To find the reflection factor using fourier transformation of the reflected pulse, we are given dx, dt, and other usual constants like speed of light, epsilon, mu0 , theta, omega, frequency. we are also given R(0), number of cells.
My question is: in the formula which u have mentioned: FT(R, w)/FT(P, w),
what is the value of R? is it R(0)?? How do u get P? Can u pl. elaborate on the formula which u have mentioned?
If you want to measure the reflection you have to do the following
1) run a FDTD simulation where you can measure the incoming pulse P and the reflected pulse R.
(often you use short pulses or pulses generated some distance from the reflecting region.

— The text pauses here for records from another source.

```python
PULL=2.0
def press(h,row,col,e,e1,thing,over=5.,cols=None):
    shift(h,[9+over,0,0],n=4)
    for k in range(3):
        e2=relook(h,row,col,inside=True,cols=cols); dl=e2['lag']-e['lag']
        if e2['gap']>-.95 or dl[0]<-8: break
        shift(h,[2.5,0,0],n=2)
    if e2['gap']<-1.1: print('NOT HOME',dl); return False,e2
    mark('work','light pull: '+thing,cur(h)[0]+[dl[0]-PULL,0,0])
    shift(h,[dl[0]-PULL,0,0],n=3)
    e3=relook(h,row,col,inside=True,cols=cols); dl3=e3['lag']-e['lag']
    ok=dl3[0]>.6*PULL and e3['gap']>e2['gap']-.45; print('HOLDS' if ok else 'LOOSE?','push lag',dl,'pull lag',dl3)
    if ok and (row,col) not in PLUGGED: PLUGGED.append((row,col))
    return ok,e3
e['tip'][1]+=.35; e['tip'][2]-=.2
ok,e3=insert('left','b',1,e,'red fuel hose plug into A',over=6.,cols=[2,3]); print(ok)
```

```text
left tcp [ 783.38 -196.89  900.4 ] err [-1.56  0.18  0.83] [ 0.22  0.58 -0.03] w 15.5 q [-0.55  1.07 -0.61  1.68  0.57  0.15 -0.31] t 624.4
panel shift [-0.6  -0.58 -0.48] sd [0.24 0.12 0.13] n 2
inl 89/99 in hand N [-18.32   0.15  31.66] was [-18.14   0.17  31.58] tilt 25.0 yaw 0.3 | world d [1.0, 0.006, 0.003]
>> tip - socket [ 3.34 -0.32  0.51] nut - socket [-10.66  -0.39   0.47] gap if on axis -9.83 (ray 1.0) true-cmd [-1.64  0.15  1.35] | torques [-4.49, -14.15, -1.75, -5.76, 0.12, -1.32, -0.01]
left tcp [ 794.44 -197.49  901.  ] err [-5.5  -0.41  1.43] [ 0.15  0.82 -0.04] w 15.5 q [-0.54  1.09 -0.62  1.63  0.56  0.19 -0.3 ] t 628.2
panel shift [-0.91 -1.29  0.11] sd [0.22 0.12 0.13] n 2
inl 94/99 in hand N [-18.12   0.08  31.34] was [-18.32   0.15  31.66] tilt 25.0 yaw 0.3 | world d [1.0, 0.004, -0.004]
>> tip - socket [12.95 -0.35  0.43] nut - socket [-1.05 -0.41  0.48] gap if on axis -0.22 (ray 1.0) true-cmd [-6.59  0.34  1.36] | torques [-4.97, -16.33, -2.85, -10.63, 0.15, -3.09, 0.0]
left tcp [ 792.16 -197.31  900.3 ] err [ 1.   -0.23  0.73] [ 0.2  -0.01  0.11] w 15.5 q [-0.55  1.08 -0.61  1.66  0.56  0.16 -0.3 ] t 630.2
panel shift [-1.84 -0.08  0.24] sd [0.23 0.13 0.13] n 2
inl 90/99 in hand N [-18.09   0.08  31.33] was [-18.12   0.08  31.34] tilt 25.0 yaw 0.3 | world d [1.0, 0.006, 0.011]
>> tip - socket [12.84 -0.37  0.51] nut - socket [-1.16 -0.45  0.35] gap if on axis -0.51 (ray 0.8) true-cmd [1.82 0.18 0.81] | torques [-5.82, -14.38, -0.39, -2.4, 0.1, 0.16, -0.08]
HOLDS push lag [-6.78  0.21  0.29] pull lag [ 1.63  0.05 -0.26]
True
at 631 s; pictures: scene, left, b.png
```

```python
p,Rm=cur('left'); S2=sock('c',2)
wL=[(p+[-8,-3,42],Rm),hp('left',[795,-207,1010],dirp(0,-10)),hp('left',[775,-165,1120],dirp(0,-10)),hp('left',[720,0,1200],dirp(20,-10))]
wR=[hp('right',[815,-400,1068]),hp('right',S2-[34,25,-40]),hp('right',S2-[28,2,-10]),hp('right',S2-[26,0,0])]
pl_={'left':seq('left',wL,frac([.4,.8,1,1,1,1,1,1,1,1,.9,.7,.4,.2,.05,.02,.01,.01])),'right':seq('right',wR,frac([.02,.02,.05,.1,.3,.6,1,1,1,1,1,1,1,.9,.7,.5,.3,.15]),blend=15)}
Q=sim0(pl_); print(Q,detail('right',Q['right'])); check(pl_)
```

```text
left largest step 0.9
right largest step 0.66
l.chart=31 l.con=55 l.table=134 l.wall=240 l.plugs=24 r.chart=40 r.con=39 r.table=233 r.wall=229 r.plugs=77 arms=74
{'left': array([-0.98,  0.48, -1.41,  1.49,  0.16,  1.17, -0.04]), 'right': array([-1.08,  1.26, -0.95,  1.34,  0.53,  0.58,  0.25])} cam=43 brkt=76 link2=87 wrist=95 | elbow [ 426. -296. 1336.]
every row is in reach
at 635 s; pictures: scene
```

2) Both P and R are time signals. To get the frequency content at various frequencies you compute
either FFT or DFT of both P and R. (Above I used FT(R,w) to denote the value of the Fourier transform of R at the frequency w.)
.
Then the reflection factor is simply the quotient as I wrote above.
So far the easy part.
The more difficult part is how to get P and R. I am not sure what Berenger did since I don't have
access to the reference he cites. I assume the term Huyghens surface may be a TF/SF like method to introduce a planewave.
He used a Gaussian pulse. He measured the incoming pulse at a fixed location during the initial
part of the simulation. Then he made sure that the model was big enough that unwanted reflection
had no chance to reach the measurement point when he measured the reflection at the same point
(timesteps 100-200).
These measurements were the time signals P and R I mentioned above. The total measured signal
should roughly have the following shape
_/\____/\_____*******
the first peak is P the next R and eventually you will have lots of noise.